Там счастьем всё пронизано до звёзд,
И звёзды все пронизаны любовью.
И если мне хоть каплю повезёт,
Сюда вернусь с моей любимой снова.

Моя любимая зажгла свечу,
Что сплетена из воска звёзд крылатых.
Склонившись тихо к моему плечу,
Она вела, вела меня куда-то.

Я шёл за ней, не спрашивал – куда,
Мы шли по роще, поднимаясь выше,
И мы летали в облачных садах,
Где все земные звуки стали тише.

Я шёл за нею, ведь я сам себе
Принадлежать давно уже не смею.
Любить её одну в своей судьбе –
Я только это в мире и умею.

– Шуберт! Ты делаешь меня самой счастливой в мире! Мне страшно представить, если бы мы прошли мимо друг друга… – и она, глядя на него влажными глазами, потянулась к его губам.
Они ехали назад в пустой электричке, счастливые и полные впечатлений о чудесной лесной прогулке.
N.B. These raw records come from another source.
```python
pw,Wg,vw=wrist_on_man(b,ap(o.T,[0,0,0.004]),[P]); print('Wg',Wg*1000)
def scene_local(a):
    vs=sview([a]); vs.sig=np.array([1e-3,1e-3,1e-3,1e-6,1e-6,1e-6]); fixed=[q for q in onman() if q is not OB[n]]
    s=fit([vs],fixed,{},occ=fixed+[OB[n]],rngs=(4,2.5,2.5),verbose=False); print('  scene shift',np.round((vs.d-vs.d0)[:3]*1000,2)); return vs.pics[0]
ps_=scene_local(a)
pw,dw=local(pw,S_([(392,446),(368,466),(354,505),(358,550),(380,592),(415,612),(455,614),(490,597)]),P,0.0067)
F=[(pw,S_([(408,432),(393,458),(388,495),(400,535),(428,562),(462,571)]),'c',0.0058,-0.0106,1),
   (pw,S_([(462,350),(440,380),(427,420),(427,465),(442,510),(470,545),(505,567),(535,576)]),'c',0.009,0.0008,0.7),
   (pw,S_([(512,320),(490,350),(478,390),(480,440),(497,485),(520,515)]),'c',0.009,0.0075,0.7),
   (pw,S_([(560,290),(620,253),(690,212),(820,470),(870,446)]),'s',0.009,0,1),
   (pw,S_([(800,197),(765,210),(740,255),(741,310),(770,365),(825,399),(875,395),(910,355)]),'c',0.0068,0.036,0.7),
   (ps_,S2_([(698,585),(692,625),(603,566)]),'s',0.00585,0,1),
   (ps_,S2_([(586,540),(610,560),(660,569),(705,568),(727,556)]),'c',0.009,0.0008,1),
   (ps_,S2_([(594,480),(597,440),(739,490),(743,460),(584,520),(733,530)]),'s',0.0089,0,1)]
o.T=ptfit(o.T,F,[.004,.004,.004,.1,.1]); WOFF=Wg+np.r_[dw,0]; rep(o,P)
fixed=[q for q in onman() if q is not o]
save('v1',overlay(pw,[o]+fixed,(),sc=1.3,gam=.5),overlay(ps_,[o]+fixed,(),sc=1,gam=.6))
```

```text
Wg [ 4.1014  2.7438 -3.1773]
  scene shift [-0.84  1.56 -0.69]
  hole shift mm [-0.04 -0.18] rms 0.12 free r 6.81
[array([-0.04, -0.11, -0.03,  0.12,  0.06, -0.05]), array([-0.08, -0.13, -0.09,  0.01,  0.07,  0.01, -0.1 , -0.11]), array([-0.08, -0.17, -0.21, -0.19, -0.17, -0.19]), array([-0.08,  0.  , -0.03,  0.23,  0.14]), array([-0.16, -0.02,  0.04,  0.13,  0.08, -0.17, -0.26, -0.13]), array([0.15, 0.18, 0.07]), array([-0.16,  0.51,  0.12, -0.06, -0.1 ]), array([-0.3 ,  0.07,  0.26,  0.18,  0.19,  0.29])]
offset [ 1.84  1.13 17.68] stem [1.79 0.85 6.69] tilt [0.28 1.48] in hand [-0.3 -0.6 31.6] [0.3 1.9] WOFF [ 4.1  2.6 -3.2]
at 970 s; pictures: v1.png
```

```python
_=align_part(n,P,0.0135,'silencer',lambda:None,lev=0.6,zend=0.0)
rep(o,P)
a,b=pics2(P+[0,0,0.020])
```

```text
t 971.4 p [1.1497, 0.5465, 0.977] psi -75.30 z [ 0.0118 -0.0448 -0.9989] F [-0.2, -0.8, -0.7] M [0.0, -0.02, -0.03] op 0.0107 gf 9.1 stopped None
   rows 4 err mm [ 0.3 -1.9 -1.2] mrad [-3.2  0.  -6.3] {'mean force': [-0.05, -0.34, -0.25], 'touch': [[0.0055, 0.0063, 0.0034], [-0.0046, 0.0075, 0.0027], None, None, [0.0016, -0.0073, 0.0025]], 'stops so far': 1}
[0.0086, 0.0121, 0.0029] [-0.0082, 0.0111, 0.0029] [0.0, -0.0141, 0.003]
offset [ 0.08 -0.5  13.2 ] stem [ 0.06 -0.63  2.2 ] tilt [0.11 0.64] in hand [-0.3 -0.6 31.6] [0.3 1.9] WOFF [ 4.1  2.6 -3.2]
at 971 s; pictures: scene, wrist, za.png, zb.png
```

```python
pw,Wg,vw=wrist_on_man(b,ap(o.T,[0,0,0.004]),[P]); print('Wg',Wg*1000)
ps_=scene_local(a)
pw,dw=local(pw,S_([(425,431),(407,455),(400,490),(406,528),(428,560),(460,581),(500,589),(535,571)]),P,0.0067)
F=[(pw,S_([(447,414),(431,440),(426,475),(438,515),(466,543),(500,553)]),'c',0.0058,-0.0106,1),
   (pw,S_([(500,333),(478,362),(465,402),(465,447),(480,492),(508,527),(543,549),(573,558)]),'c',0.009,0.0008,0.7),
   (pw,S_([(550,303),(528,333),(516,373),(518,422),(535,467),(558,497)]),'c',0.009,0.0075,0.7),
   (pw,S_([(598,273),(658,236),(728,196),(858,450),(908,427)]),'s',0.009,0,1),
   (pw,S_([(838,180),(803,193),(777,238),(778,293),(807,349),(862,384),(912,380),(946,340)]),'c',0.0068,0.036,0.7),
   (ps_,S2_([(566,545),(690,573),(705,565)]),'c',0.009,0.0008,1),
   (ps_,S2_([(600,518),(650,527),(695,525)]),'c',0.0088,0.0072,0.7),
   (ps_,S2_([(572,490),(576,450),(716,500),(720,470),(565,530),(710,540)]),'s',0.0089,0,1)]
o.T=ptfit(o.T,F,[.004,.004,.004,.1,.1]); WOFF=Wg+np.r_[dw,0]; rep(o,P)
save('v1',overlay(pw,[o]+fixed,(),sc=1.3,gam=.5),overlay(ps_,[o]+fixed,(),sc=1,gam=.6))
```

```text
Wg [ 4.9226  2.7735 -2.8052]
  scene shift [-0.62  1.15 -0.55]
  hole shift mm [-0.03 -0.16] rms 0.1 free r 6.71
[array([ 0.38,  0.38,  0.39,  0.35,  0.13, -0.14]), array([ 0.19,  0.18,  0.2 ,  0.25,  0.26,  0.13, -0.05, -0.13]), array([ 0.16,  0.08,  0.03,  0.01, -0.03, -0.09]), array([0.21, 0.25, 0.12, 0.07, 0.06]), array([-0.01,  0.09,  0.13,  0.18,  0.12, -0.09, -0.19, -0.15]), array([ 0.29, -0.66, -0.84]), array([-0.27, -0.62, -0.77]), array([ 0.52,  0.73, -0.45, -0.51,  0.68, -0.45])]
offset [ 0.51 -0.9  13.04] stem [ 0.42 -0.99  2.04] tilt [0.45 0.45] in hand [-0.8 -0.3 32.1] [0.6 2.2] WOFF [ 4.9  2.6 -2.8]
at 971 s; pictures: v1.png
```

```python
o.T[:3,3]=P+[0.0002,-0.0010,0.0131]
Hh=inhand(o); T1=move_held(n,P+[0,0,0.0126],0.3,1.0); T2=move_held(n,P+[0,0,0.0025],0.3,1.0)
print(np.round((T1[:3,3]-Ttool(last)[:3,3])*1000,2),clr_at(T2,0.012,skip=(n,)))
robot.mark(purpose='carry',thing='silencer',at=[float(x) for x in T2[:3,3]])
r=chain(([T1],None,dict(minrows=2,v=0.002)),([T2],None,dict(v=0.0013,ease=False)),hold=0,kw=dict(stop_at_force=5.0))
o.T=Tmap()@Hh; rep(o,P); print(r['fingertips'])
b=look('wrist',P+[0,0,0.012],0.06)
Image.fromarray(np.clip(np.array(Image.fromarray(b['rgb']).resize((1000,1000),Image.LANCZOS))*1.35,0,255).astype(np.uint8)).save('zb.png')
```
Через несколько дней Шуберт записал в студии новую песню, а ещё через какое-то время записал альбом и стал выступать на сцене, чему посодействовал всё тот же музыкант, с которым познакомился Рябчиков. Шуберт стал так же давать творческие вечера в театре Шашкина и вскоре стал очень известным. Его песни слушали и пели, на его концерты ходили, ему дарили цветы. О нём мечтали, в него влюблялись молоденькие девушки, но Шуберт не знал об этом. А если бы даже и узнал, то только посочувствовал бы им, ведь он любил одну Вику. Впрочем, Шуберт всегда был склонен к мысли, что невзаимная любовь лучше, чем отсутствие любви вообще. Кстати говоря, поэт привлёк к своей новой деятельности и виноделов, которые стали выступать вместе с ним в качестве бэк-вокалистов, не забрасывая при этом и виноделие. Шуберт тоже не ушёл с работы и по-прежнему носил печенье Максиму Мармеладовичу, ведь концерты проходили не каждый день, и поэт вполне мог себе позволить не оставлять своё прежнее дело. Максим Мармеладович ужасно смущался, что прославившийся Шуберт носил ему печенье, но певец с улыбкой просил начальника бросить эти мысли, ведь он, Шуберт, вовсе и не думал зазнаваться. Шуберт даже стал носить Максиму Мармеладовичу вино, произведённое «самым натуральным способом», и они вместе пили, закусывая печеньем.